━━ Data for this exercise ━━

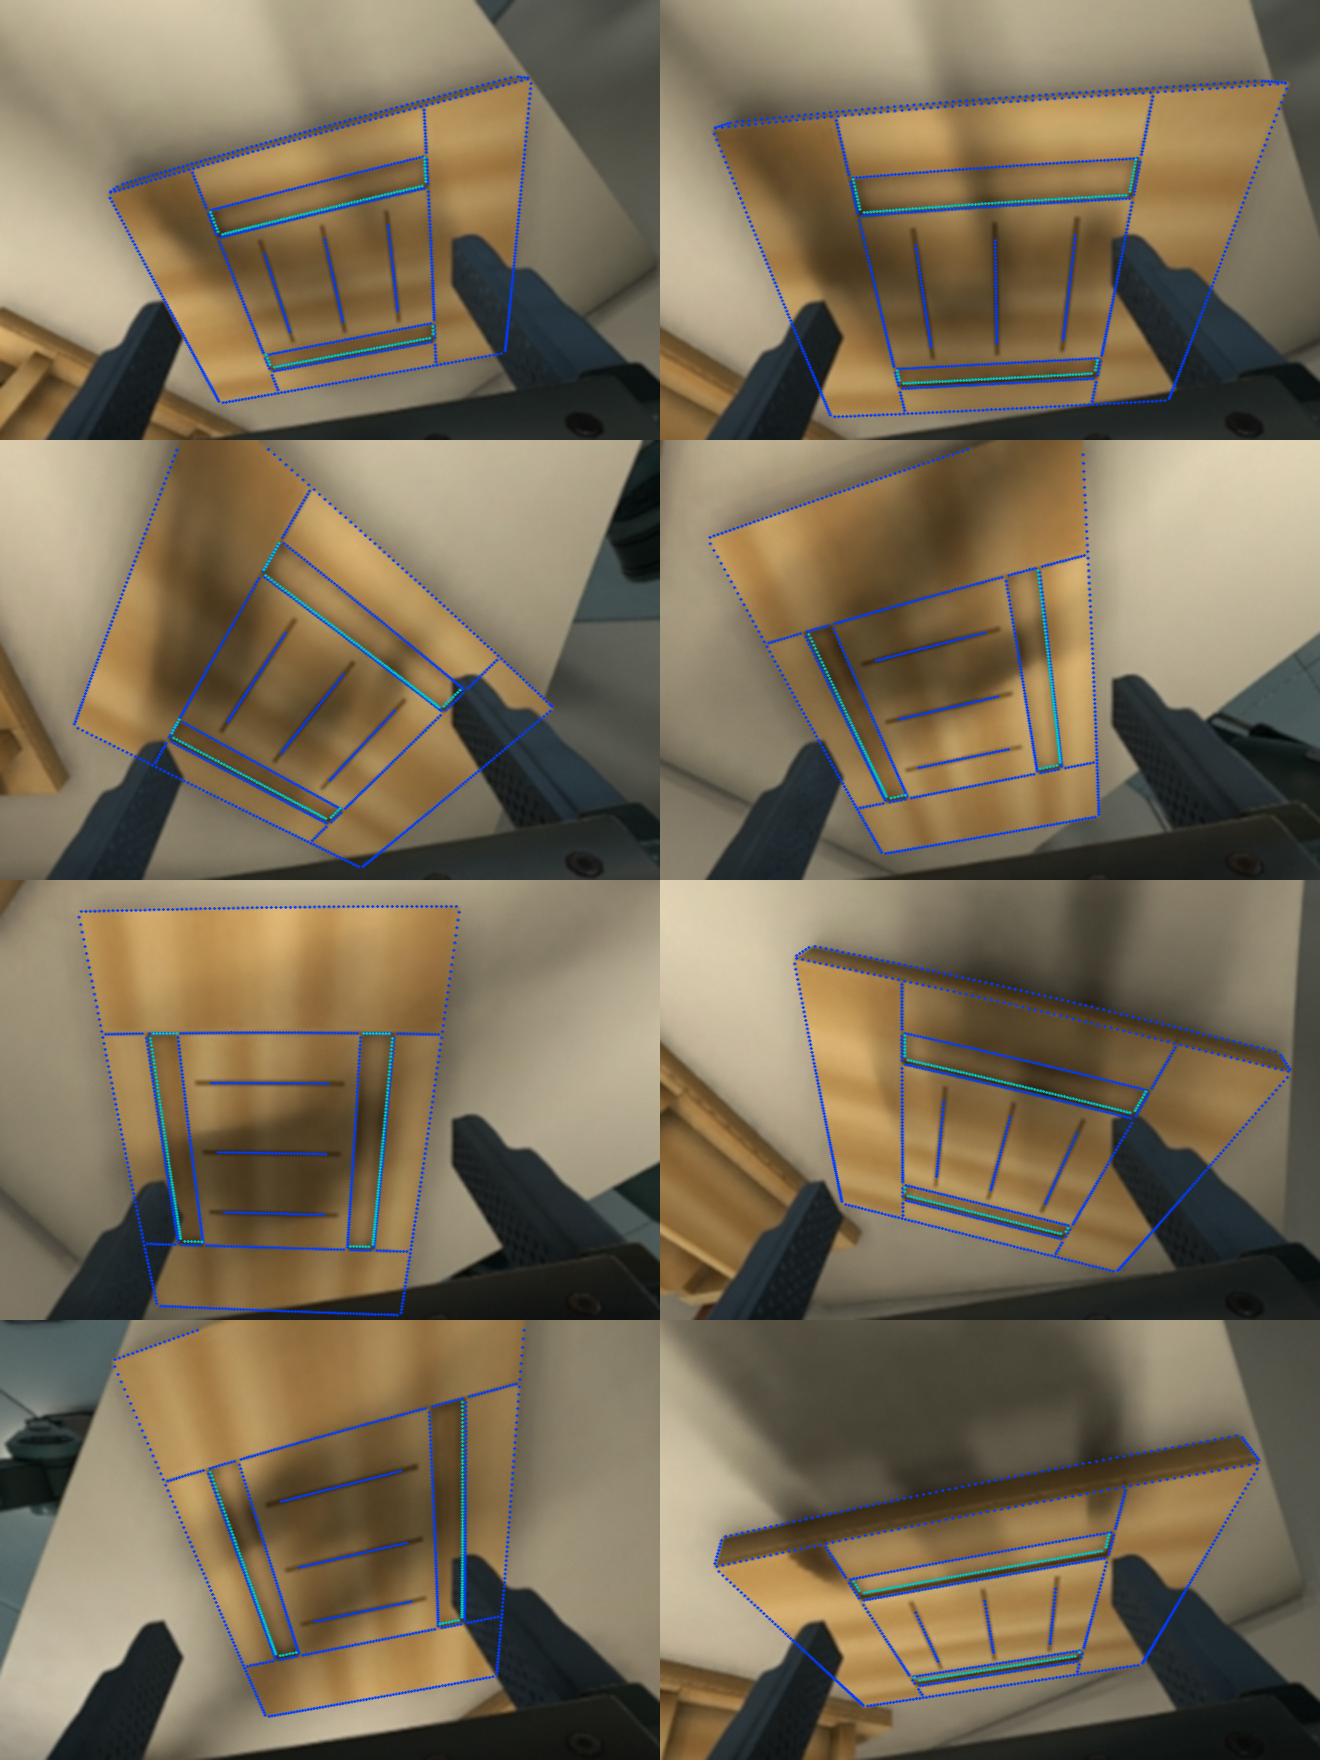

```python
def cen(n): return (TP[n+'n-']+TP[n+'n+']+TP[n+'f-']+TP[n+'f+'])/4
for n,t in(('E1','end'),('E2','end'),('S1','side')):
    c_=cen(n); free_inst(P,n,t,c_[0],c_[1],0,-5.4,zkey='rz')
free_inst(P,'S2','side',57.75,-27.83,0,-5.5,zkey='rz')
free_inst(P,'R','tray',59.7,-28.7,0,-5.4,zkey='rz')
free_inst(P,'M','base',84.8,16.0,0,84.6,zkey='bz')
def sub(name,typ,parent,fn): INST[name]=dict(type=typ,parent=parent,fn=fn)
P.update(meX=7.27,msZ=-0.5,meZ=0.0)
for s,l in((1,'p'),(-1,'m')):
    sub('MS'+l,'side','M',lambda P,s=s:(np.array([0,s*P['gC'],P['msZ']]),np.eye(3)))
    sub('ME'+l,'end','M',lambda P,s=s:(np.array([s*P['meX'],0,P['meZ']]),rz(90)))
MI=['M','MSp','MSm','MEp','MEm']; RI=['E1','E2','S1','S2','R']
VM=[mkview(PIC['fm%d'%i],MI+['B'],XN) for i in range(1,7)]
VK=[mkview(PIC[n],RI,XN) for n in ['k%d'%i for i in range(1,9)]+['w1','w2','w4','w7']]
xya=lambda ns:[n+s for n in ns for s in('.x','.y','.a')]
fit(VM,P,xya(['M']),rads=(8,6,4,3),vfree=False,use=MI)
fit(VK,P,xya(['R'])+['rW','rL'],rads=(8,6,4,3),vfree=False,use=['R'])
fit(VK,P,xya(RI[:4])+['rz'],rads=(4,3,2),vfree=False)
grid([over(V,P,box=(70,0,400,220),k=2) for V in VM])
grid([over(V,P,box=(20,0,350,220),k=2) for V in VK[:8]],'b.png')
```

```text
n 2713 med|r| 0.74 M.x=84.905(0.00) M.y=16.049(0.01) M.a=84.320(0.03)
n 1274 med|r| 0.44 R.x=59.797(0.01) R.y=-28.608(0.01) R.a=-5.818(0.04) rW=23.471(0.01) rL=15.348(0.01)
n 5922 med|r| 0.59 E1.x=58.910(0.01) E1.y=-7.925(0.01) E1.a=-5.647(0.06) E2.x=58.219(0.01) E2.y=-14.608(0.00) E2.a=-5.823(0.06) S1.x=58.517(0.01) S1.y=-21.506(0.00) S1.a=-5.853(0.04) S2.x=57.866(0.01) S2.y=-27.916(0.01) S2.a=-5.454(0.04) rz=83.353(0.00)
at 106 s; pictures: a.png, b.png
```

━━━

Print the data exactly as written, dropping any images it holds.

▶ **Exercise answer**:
```python
def cen(n): return (TP[n+'n-']+TP[n+'n+']+TP[n+'f-']+TP[n+'f+'])/4
for n,t in(('E1','end'),('E2','end'),('S1','side')):
    c_=cen(n); free_inst(P,n,t,c_[0],c_[1],0,-5.4,zkey='rz')
free_inst(P,'S2','side',57.75,-27.83,0,-5.5,zkey='rz')
free_inst(P,'R','tray',59.7,-28.7,0,-5.4,zkey='rz')
free_inst(P,'M','base',84.8,16.0,0,84.6,zkey='bz')
def sub(name,typ,parent,fn): INST[name]=dict(type=typ,parent=parent,fn=fn)
P.update(meX=7.27,msZ=-0.5,meZ=0.0)
for s,l in((1,'p'),(-1,'m')):
    sub('MS'+l,'side','M',lambda P,s=s:(np.array([0,s*P['gC'],P['msZ']]),np.eye(3)))
    sub('ME'+l,'end','M',lambda P,s=s:(np.array([s*P['meX'],0,P['meZ']]),rz(90)))
MI=['M','MSp','MSm','MEp','MEm']; RI=['E1','E2','S1','S2','R']
VM=[mkview(PIC['fm%d'%i],MI+['B'],XN) for i in range(1,7)]
VK=[mkview(PIC[n],RI,XN) for n in ['k%d'%i for i in range(1,9)]+['w1','w2','w4','w7']]
xya=lambda ns:[n+s for n in ns for s in('.x','.y','.a')]
fit(VM,P,xya(['M']),rads=(8,6,4,3),vfree=False,use=MI)
fit(VK,P,xya(['R'])+['rW','rL'],rads=(8,6,4,3),vfree=False,use=['R'])
fit(VK,P,xya(RI[:4])+['rz'],rads=(4,3,2),vfree=False)
grid([over(V,P,box=(70,0,400,220),k=2) for V in VM])
grid([over(V,P,box=(20,0,350,220),k=2) for V in VK[:8]],'b.png')
```

```text
n 2713 med|r| 0.74 M.x=84.905(0.00) M.y=16.049(0.01) M.a=84.320(0.03)
n 1274 med|r| 0.44 R.x=59.797(0.01) R.y=-28.608(0.01) R.a=-5.818(0.04) rW=23.471(0.01) rL=15.348(0.01)
n 5922 med|r| 0.59 E1.x=58.910(0.01) E1.y=-7.925(0.01) E1.a=-5.647(0.06) E2.x=58.219(0.01) E2.y=-14.608(0.00) E2.a=-5.823(0.06) S1.x=58.517(0.01) S1.y=-21.506(0.00) S1.a=-5.853(0.04) S2.x=57.866(0.01) S2.y=-27.916(0.01) S2.a=-5.454(0.04) rz=83.353(0.00)
at 106 s; pictures: a.png, b.png
```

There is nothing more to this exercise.